Relatives complain of inhumane treatment of prisoner

The relatives of Colin Jones, who was committed to stand trial in the High Court for the 2009 attempted Supreme Court arson, yesterday complained bitterly that he was being treated inhumanely by prison and police personnel.

“Yesterday we received an unknown call that Colin was being taken to the hospital because he had tried to burn a mattress and had eaten a light bulb,” his sister Coleen Jones said. “When we rushed down to the prison a warden said he was not going to be taken to the hospital that he was okay. We ain’t believe; we waited and you see when he come out if you see wuh dey do wid he not even a dog puppy you would treat so. Blood and battering all over.”

Colin Jones

Numerous efforts to contact Director of the Prisons Dale Erskine for comment on the relatives’ claims proved futile.

A group of angry relatives visited Stabroek News demanding justice for the prisoner.

They further informed that the police were called to take Jones to the hospital and that they dealt him several blows about the body even as he lay in the back of the vehicle.

At the Georgetown Public Hospital, Jones was examined by a doctor since officials stated that it was hospital policy that a doctor could evaluate a patient’s condition with one close relative, or in the case of prisoners, two duty officers.

They said that several police officers stormed the Accident and Emergency Unit and when they were told that they could not be in the room during the examination, they simply took Jones back to the Camp Street prison.

His family is convinced that he is now of unsound mind and that he should be psychologically evaluated. “He trip out in prison, man. He ain’t too right upstairs and even though his lawyer asking for him to be evaluated nobody ain’t taking him,” his sister said.

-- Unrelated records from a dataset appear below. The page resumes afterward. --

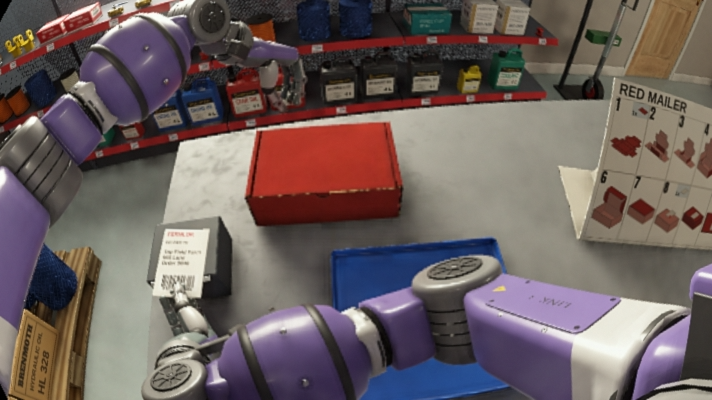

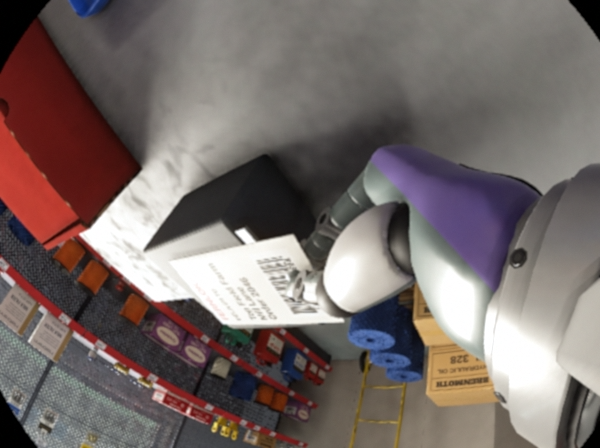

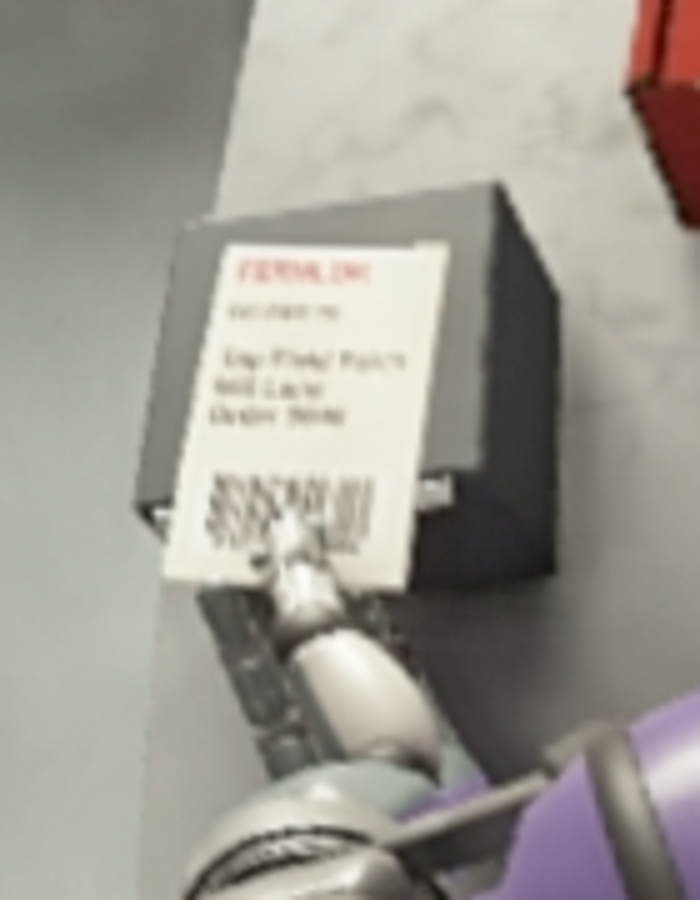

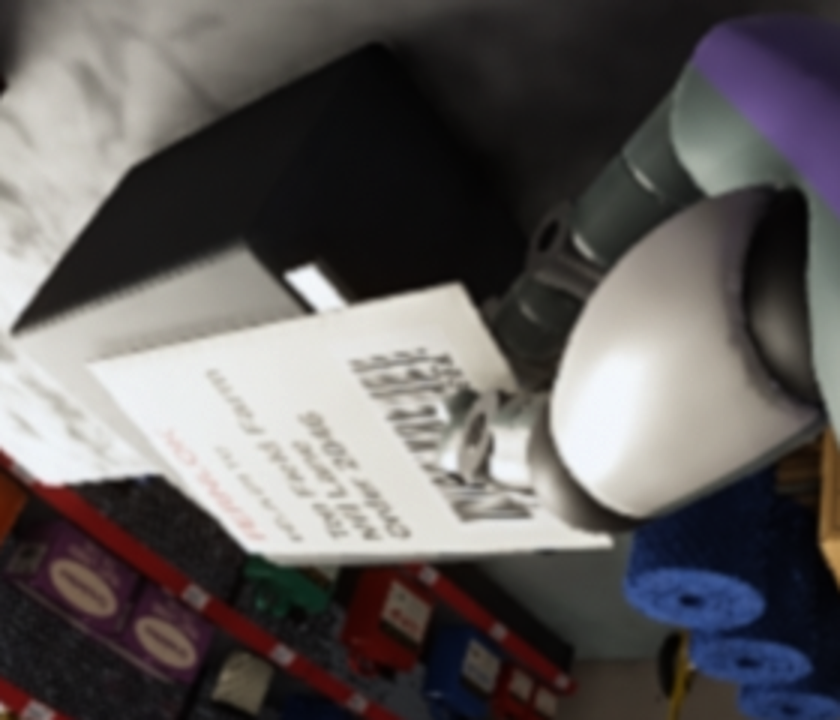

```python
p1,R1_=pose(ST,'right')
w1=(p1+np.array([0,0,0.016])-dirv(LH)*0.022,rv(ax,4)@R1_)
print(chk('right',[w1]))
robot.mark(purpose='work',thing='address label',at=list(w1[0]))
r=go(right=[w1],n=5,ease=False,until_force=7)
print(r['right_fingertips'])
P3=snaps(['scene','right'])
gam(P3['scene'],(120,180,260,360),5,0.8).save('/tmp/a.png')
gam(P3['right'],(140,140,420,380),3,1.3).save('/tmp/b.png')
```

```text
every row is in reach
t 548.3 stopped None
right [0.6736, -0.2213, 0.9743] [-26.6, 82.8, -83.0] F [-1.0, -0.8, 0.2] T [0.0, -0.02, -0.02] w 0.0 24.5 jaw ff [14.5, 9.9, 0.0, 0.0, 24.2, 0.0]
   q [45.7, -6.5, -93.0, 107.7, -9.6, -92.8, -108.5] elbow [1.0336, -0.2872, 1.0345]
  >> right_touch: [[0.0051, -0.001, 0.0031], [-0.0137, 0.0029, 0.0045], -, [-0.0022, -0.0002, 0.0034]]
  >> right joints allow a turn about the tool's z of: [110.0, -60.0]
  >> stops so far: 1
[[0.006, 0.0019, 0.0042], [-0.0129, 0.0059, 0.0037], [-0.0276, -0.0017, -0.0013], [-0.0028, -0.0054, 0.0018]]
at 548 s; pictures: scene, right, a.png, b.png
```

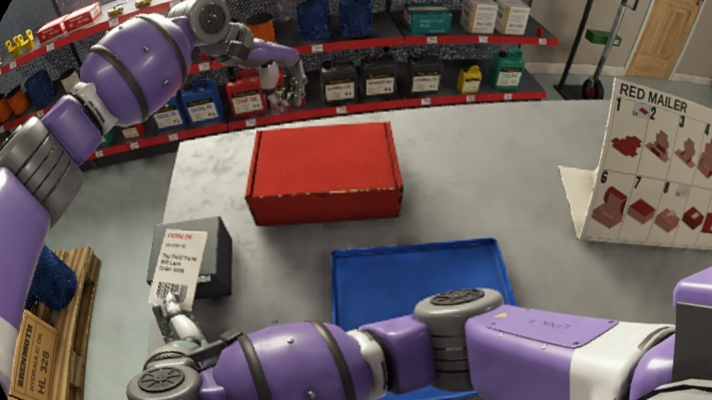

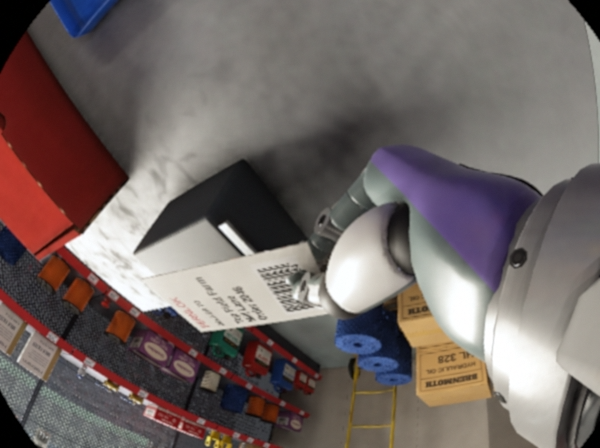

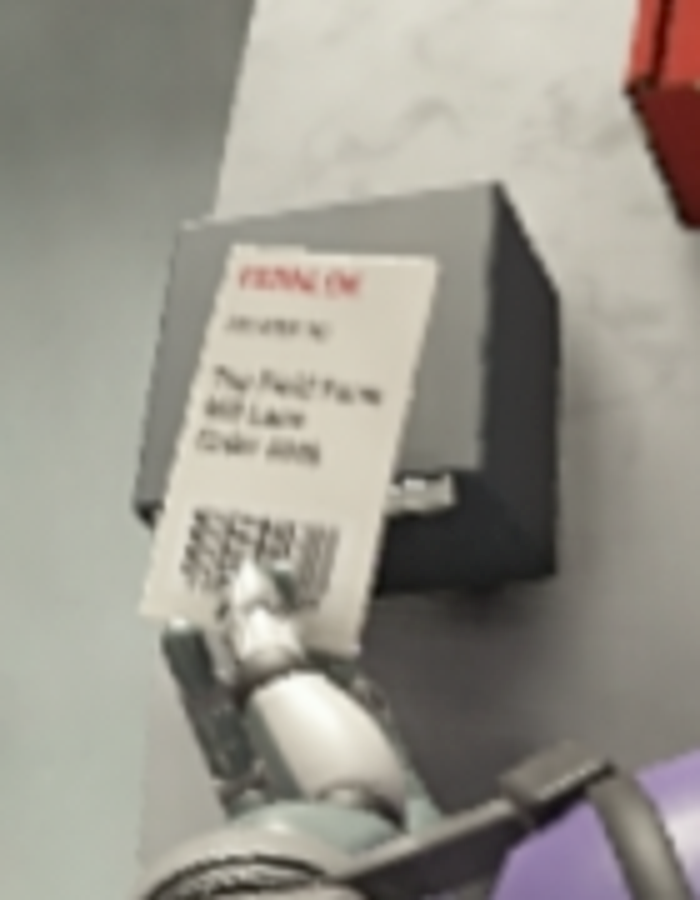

The man holds a long criminal record. In December 2011, Jones was sentenced to eight years imprisonment and fined for cultivating marijuana, illegal gun and ammunition possession.

He was also arraigned on a series of other charges including discharging a loaded firearm, attempted murder and murder.

He is one of five men, the others being Randy Mars, Basil Morgan, Anthony Watson and Jahfar Simpson, committed to stand trial for attempted arson of the Supreme Court.

The men, in November 2009, reportedly went on what was then referred to as a “terror rampage”.

During this attack, fire was also allegedly set to the Ministry of Health and rounds discharged at the Brickdam Police Station.